Manipulating T cells to target cancer cells has worked to treat some cancers. Researchers are investigating whether the same approach might be used to curb the dysregulated immune response that underlies autoimmune disease.
Cellular therapies like chimeric antigen receptor (CAR) T cells could represent a promising new avenue by which to treat autoimmune diseases, according to a recent review article. The authors cautioned, however, that most of the research testing CAR-based therapies has been in very early-stage trials.
CAR T cells are human cells that have been genetically modified to express a synthetic receptor, The cells have been used successfully as a therapy in several types of cancer, such as large B-cell lymphoma and multiple myeloma.
Writing in the journal Cells, co-authors Györgyi Műzes, M.D, Ph.D.,and Ferenc Sipos, M.D., Ph.D., of Semmelweis University in Hungary, noted that the primary cause of autoimmune disease is the dysregulation and removal of autoreactive T and B lymphocytes. They said as scientists have had success investigating the factors that trigger autoimmunity, they have also helped identify therapeutic targets.
“A better knowledge of pathogenic pathways and recent developments in cell production have led to the creation of new, specific treatments that significantly change interactions between cells and patient outcomes,” they wrote.
The authors outlined a number of autoimmune diseases in which CAR T cells or similar therapies have been studied, with varying results.
For instance, in systemic lupus erythematosus (SLE), they said there is “great promise.” In animal models, CAR T cells have been shown to reduce symptoms and extend survival, they said. In two small human studies (one of 5 patients, the other involving just one patient), CAR T cells led to remission for at least 8 months and 20 months, respectively. There are currently at least four clinical trials of CAR T cells in SLE taking place, they said.

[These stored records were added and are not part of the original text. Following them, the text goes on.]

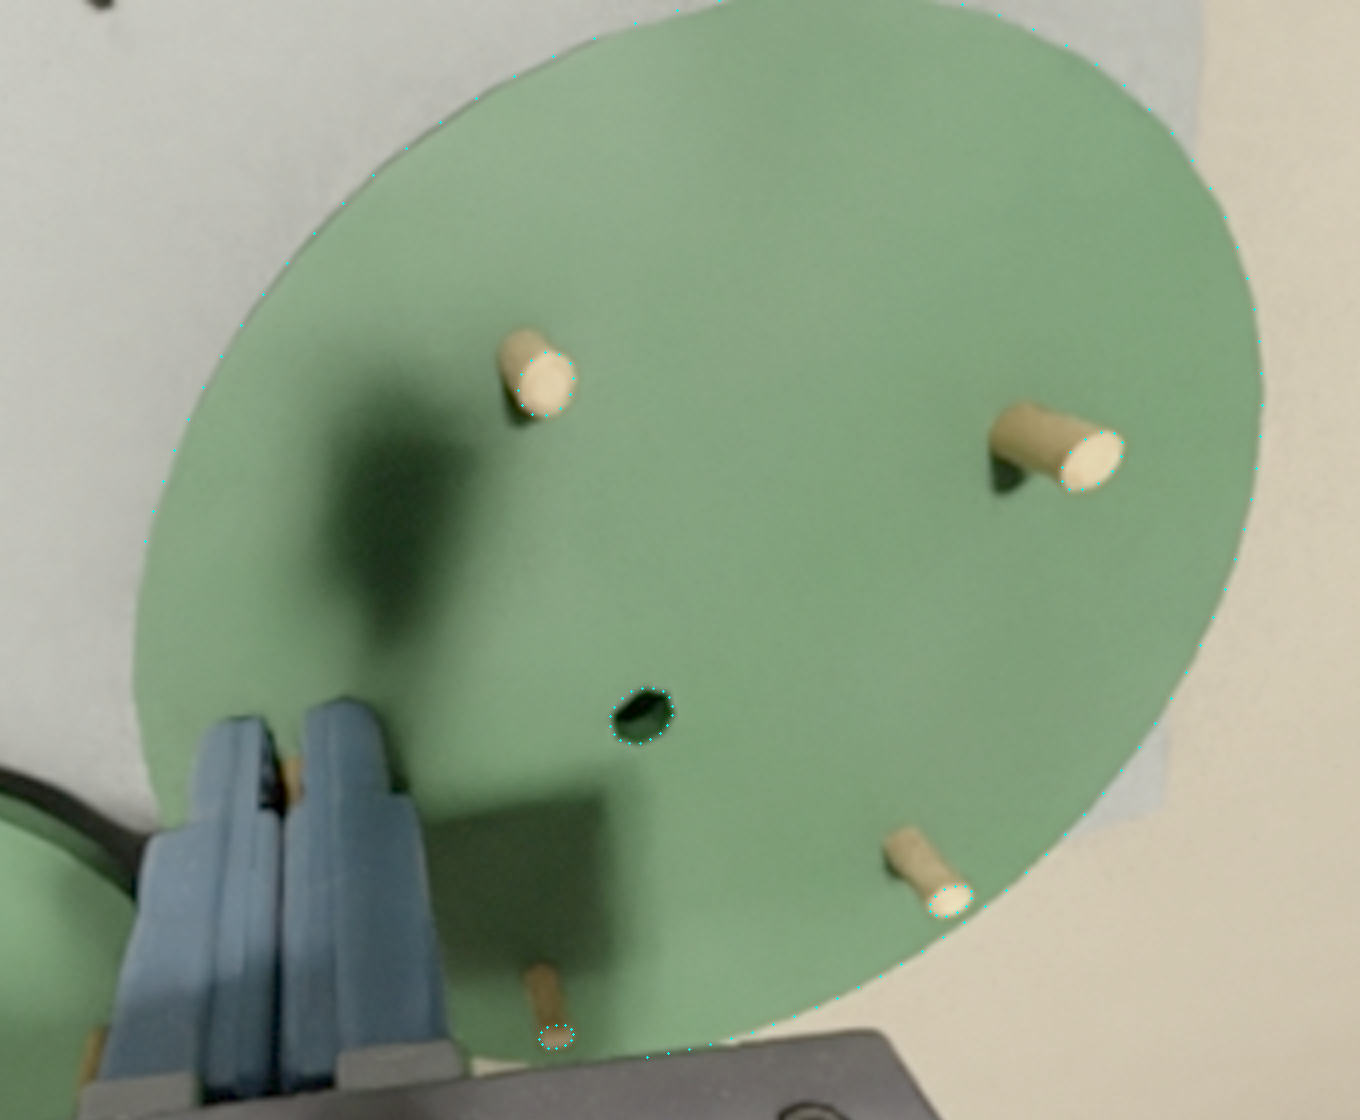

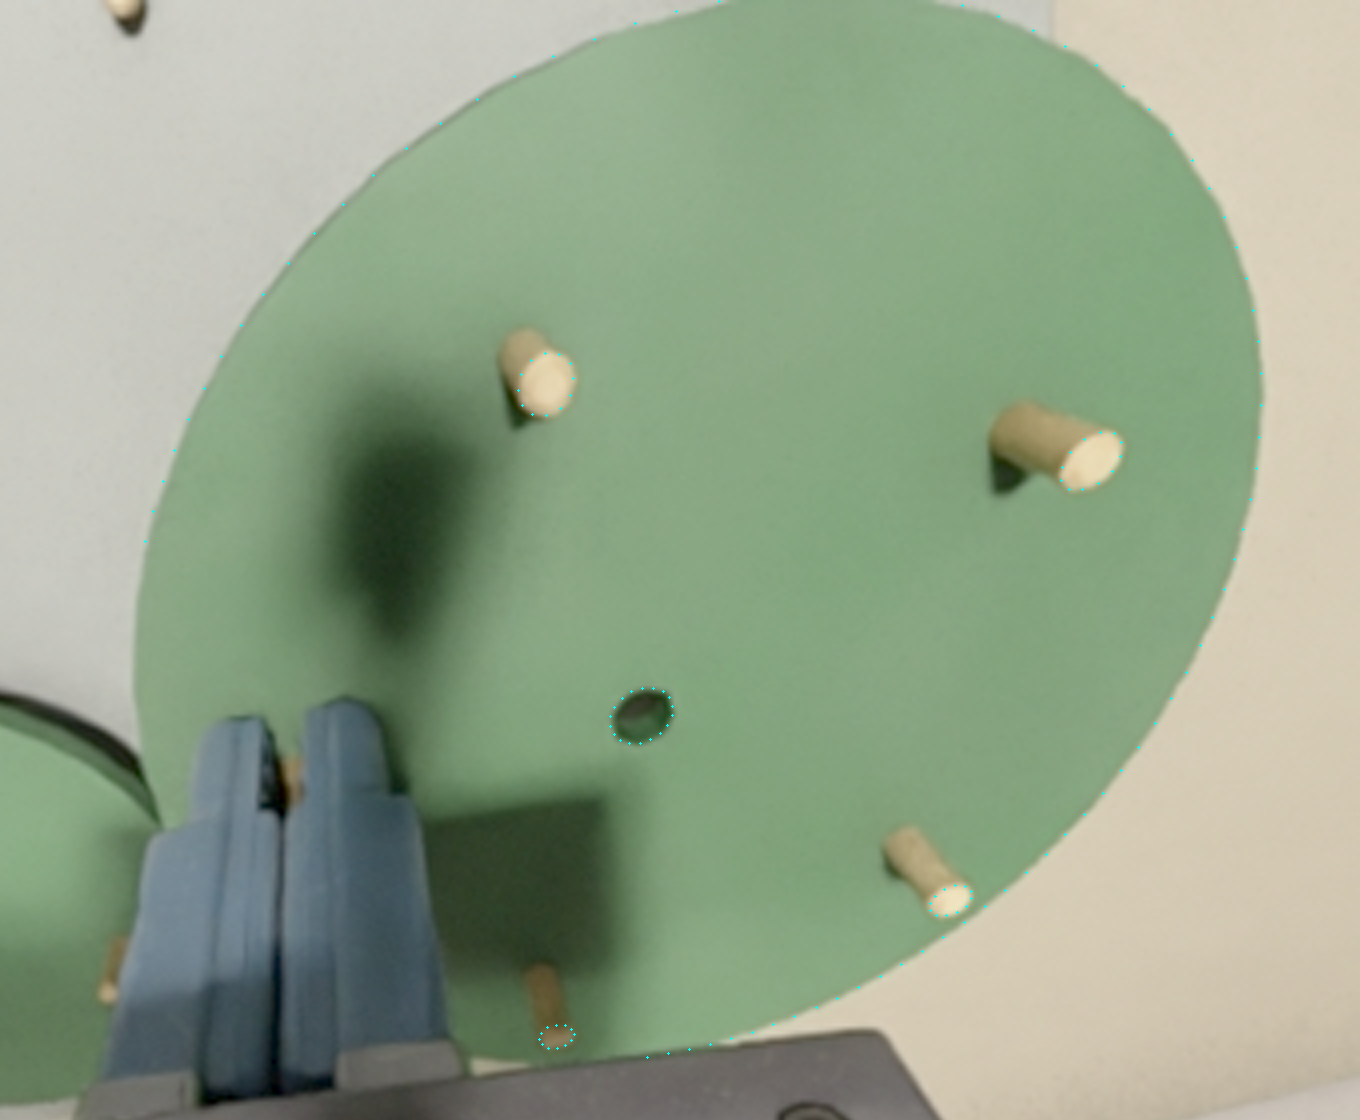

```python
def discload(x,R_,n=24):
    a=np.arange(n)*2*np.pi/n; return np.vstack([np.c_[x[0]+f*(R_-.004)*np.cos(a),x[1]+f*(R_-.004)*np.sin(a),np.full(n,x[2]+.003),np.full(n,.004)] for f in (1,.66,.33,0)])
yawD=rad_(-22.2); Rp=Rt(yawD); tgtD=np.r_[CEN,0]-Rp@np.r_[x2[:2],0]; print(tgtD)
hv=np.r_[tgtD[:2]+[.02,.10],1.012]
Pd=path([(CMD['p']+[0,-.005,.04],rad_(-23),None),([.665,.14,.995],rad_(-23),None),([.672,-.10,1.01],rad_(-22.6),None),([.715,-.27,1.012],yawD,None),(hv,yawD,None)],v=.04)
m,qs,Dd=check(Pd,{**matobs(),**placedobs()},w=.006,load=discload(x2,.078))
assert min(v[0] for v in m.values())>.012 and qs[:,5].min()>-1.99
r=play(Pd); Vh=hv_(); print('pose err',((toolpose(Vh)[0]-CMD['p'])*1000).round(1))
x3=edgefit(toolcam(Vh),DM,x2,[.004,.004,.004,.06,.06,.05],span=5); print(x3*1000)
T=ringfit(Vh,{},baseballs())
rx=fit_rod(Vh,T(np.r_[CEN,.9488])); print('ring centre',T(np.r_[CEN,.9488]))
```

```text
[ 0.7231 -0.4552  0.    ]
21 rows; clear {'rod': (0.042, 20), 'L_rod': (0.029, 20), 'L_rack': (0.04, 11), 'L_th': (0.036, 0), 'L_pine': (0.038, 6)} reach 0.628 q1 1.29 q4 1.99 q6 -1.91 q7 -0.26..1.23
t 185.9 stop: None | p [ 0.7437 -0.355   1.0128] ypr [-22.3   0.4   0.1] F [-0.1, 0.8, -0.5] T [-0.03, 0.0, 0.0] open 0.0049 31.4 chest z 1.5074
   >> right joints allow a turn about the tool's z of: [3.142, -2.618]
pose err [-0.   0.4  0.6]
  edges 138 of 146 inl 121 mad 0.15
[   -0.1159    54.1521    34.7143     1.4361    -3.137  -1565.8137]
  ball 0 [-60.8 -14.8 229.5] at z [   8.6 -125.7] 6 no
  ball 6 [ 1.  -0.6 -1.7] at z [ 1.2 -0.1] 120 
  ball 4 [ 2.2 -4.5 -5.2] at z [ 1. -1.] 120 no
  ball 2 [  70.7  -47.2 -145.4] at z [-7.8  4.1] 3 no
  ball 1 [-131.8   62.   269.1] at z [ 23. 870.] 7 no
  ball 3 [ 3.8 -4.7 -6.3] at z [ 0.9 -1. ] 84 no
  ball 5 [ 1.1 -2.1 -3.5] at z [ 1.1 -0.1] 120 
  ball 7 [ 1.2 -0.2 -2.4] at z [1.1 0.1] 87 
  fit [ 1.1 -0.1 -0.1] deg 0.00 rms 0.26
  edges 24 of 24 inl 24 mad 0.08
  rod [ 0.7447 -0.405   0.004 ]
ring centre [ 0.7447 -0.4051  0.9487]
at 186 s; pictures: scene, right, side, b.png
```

In Sjogren’s syndrome, no animal studies have yet taken place, but the authors said there is a single-arm, open label trial of compound CAR T cells currently underway to test the therapy’s safety and efficacy.
In rheumatoid arthritis, while the authors said there are logical reasons to think CAR T cells could be beneficial, the current scientific literature is minimal, and there were no ongoing trials as of the authors’ writing.
CAR-based therapies are also being studied in systemic sclerosis, immune-mediated neurological disorders, and pemphigus vulgaris, among others, they said.
There are, however, a number of limitations that Műzes and Sipos said need to be considered when think about the use of CAR T cells. The therapies are time-intensive, costly and require significant expertise to create and administer. Advances in technology and the processes used to make the therapies may help alleviate those limitations, but Műzes and Sipos said the future of those advances remains to be seen.
They also noted that CAR T cell therapy has side effects such as cytokine release syndrome and neurotoxicity. Another challenge they mentioned is identifying which autoantigens to target.
The investigators said it remains unclear what role CAR T cells will ultimately play in autoimmune therapy, but they said the existing data indicate that the therapies could lead to positive results.
“These encouraging findings may pave the way for an additional ambitious therapy objective of obtaining extended remissions, which may become attainable in the near future,” wrote Műzes and Sipos. They added the proviso that if such therapies are developed, another layer of research will need to identify ways in which patients would be most likely to benefit from the therapy.